They say that if you want to get to know a place you have to see it with your eyes but also taste it with your palate. Every village in Bulgaria, every town has its own flavour and aroma. One of the ways to get to know them are the gastro routes which have been gaining in popularity. Tourists visit with local people where, in a casual setting, they show them how to make dishes typical of that part of the country. But there are other, additional things to experience as well:
“Often this includes wearing traditional clothing and taking pictures, or presenting the local dialect which is fascinating. The locals try to teach their guests a few words.
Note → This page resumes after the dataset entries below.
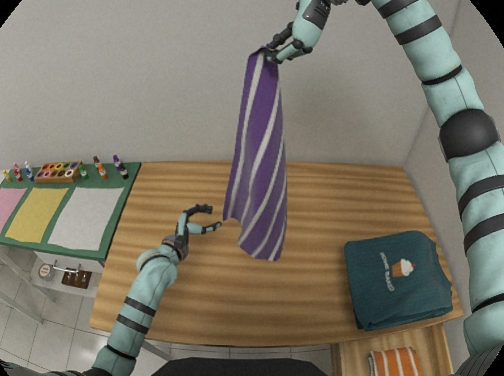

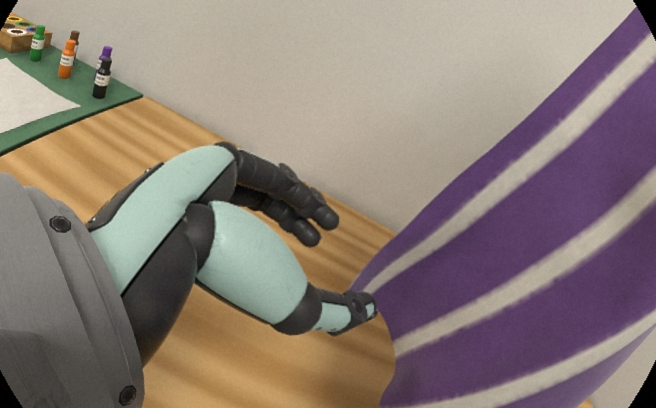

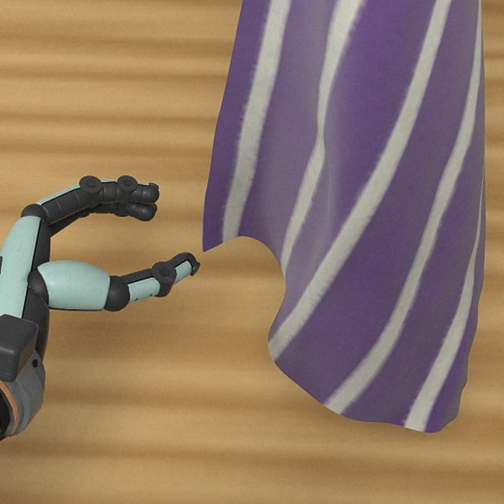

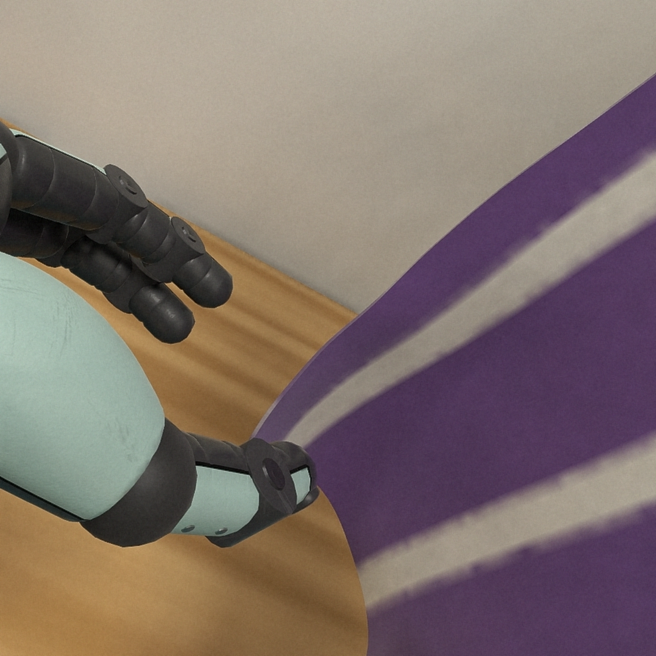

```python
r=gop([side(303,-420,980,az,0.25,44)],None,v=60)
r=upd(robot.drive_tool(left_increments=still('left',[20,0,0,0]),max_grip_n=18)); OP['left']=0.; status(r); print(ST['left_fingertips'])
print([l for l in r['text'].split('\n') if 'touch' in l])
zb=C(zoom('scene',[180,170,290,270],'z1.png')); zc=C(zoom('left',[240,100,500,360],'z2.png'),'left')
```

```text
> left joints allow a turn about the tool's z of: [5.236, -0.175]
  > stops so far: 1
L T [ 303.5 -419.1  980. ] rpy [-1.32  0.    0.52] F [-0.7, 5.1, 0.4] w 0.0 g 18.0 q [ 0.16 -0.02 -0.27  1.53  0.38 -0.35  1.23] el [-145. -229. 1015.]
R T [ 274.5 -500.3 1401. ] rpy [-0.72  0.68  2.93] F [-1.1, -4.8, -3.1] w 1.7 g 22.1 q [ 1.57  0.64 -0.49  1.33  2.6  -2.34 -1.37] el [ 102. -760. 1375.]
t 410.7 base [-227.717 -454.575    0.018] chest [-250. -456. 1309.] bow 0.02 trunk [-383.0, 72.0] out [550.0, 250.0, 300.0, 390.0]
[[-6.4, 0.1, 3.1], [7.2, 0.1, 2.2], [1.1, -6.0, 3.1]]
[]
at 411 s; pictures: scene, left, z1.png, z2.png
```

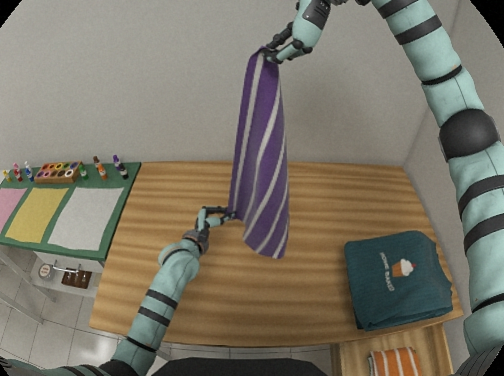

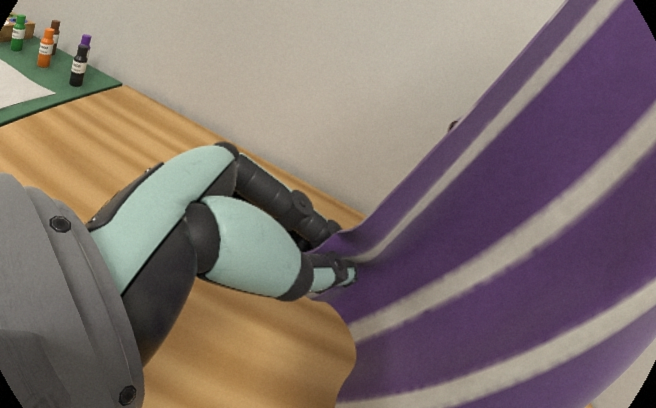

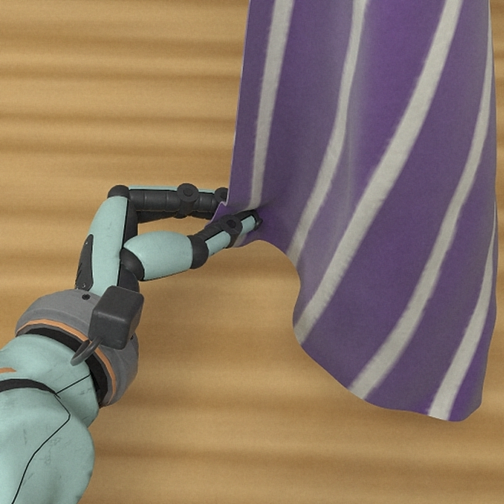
Or, a third option is a visit to some natural landmark in the respective area, or horse riding, a visit to an animal farm where the guests can feed the animals or… talk to them. But the most important element is the cookery demonstration – cooking something delicious and eating it with the guests,” says Gergana Kabaivanova, manager of pendara.bg, a Bulgarian online gastro and rural tourism platform.
The platform presents dozens of addresses across Bulgaria where the local people welcome guests into their homes to acquaint them with the subtleties of the local cuisine – authentic Bulgarian dishes, part of the cultural heritage of a given part of the country.
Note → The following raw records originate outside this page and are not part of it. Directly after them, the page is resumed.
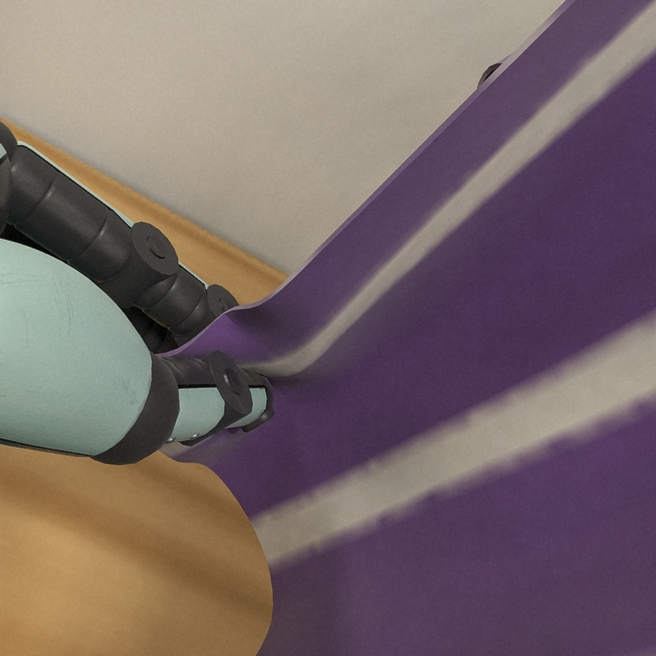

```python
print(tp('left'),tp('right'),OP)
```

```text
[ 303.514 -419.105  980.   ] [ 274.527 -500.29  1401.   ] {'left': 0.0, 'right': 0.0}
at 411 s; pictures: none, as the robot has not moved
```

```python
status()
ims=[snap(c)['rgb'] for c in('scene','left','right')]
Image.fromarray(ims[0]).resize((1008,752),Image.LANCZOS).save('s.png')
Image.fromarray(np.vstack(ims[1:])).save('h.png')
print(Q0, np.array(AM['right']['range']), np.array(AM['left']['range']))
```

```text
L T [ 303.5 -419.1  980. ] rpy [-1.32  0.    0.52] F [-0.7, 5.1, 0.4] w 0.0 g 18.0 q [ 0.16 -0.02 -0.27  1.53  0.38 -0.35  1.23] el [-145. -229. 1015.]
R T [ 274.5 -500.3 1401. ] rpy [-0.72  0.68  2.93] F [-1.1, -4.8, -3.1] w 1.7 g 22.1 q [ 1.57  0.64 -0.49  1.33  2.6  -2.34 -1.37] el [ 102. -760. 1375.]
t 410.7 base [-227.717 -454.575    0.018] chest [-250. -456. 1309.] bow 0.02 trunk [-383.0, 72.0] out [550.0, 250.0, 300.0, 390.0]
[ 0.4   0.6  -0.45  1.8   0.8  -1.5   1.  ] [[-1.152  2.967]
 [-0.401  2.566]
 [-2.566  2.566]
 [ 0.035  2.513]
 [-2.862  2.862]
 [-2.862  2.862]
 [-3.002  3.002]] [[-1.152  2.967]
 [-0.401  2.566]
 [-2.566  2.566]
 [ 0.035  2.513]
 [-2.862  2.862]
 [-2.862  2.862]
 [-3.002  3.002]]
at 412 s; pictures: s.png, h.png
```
As it turns out, traditional Bulgarian cuisine is very different from what we can order in modern restaurants which offer a lot of meat, mostly barbeque.
“There isn’t a lot of meat in traditional Bulgarian cuisine because just like banitsa, meat was only cooked on special occasions – family or religious,” says Gergana Kabaivanova. “Pastry is much more part of the Bulgarian tradition – banitsa, mekitsa, different kinds of bread, the all but forgotten trahana, noodles… The dough is moulded in different ways so it can be preserved, dried or so it can ferment and be used some time in the future.”
Our ancestors ate mostly lamb, mutton and goatmeat. Pork became a staple much later – a little over a century ago because pig breeding wasn’t all that widespread. However, the tradition of preserving meat products has come down to us in our day – dried, fermented, salted, in wooden barrels etc.,” explains Gergana Kabaivanova. Otherwise what is typical of Bulgarian cuisine are large pieces of meat cooked with vegetables, or just onions – something that has been handed down from generation to generation.
In our day much of the wealth of authentic recipes has been preserved by the older women in villages. However, the interest in gastro tours offers a chance of preserving and passing on this treasure trove of traditional food and recipes.
“We have mostly young people – 20-40 year olds - travelling with us, at the moment we are working mostly with Bulgarian guests. They want to try out different flavours, and are not worried at all by the smell of animals, or if the woman of the house comes out to meet them wearing a dressing gown. And I am glad because that is a sign that this culture of promoting rural tourism, of appreciation of Bulgarian gastronomy has a potential among young people,” says Gergana Kabaivanova.